I have to be out of my apartment in less than 15 days, with still no place to currently move too. My new job, which I was liking...to a point, I can see that I am not going to last long at this job, though I will give it my all for as long as I can. The fact that a lot of people don't want to make that switch to solar, or even want to talk to me makes it even more difficult. I can understand since 1 of 4 qualify for it so they don't see the point or see it as a waste of time. Just talk to me as a person because I do have feelings damn it, plus this area has new houses that most are solar ready from the get go, so even if it's a "Now is the time" situation, getting someone to stop and talk is probably the hardest for me.
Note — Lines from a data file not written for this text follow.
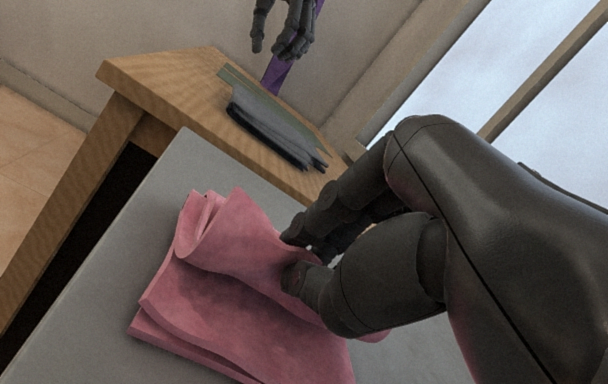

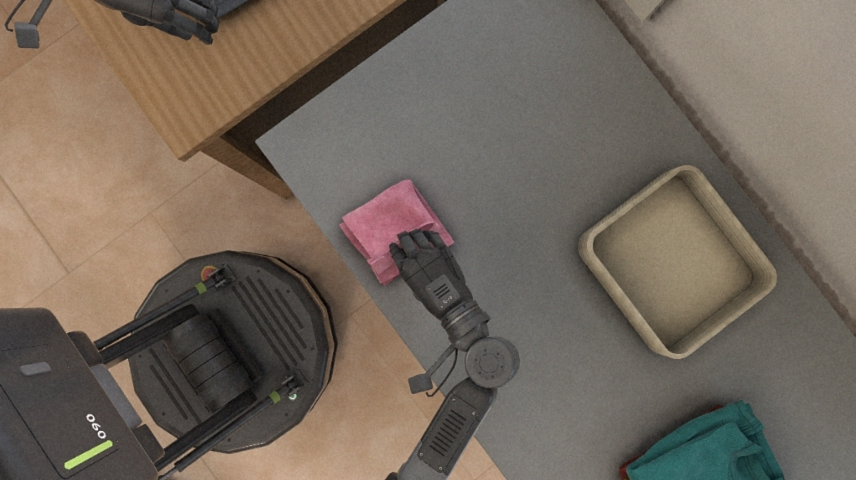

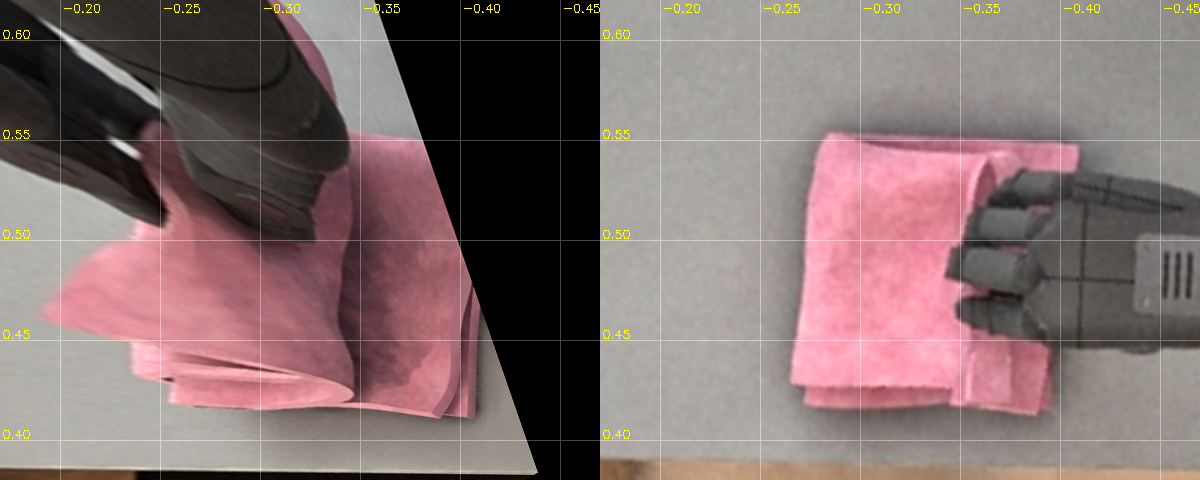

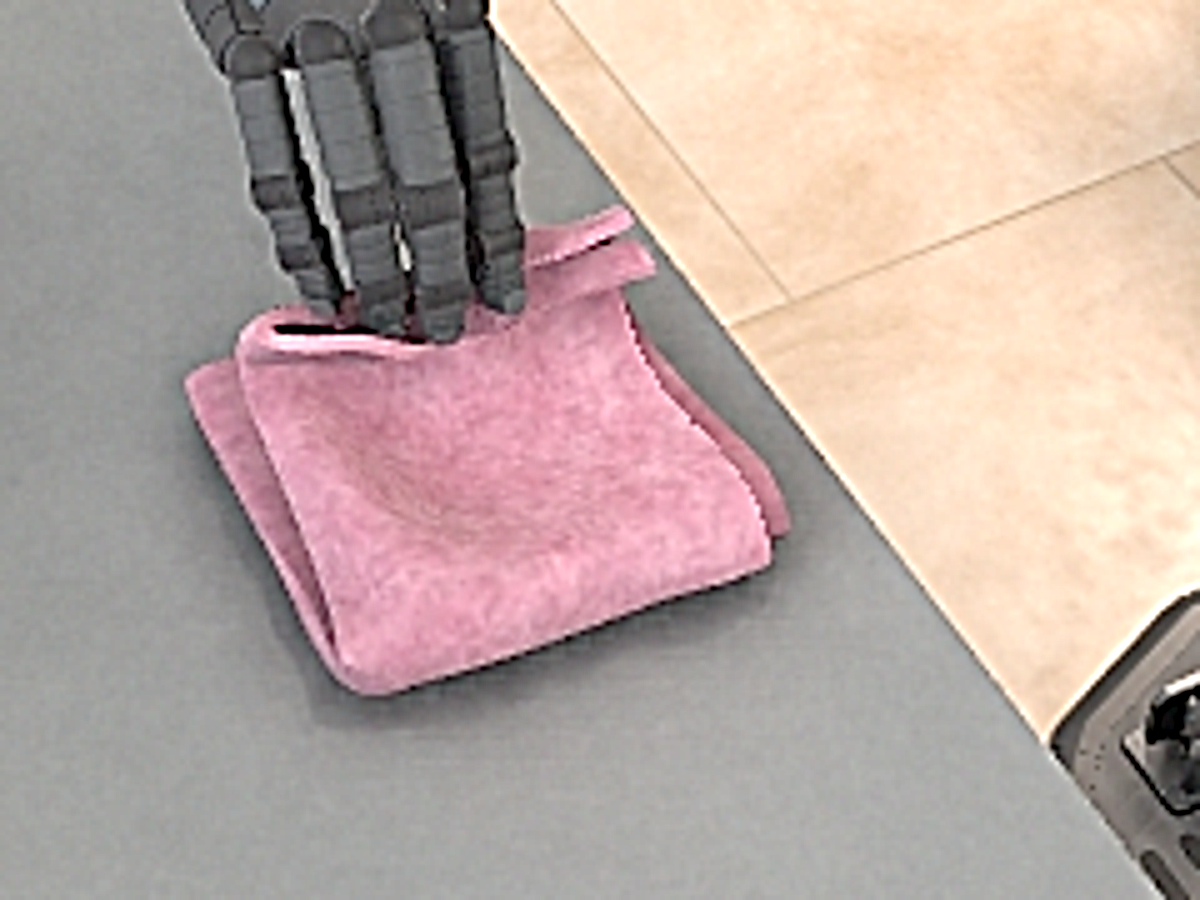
I don't know what to do besides say "I got this," tell myself to power through, and remind myself "It all works out in some way" but this morning at 5 AM the lingering thought hit me, "What if I can't, what if I don't find a place,what will I do, I need a back up plan which I am quickly running out of as time has gone on?" "What if all the applications come back and say you don't make enough or your rent is too high?" I mean literally by October 1st I need to have at least $800 for my first month of rent, and I am not even sure if I can get that much by than since my next pay day is the 20th and after that is the 5th. The new job pay days, just don't help, I rather go bi weekly rather than bi monthly.
*sighs* Maybe I am just venting, what has been in the back of mind all along. Maybe I am lazy, irresponsible, and lets add messy roommate on that list. It's time to go to do my job and stand on my feet for the next 7 hours, I expect my feet to hurt a lot, since I will be standing and not moving. Maybe I will manage to pull something, eventually the pitches will click, but for now it's just getting the answers I need.
anyways thanks for reading, I hope everyone has a great day, mine isn't feeling so great right now but I am trying to stay strong and positive.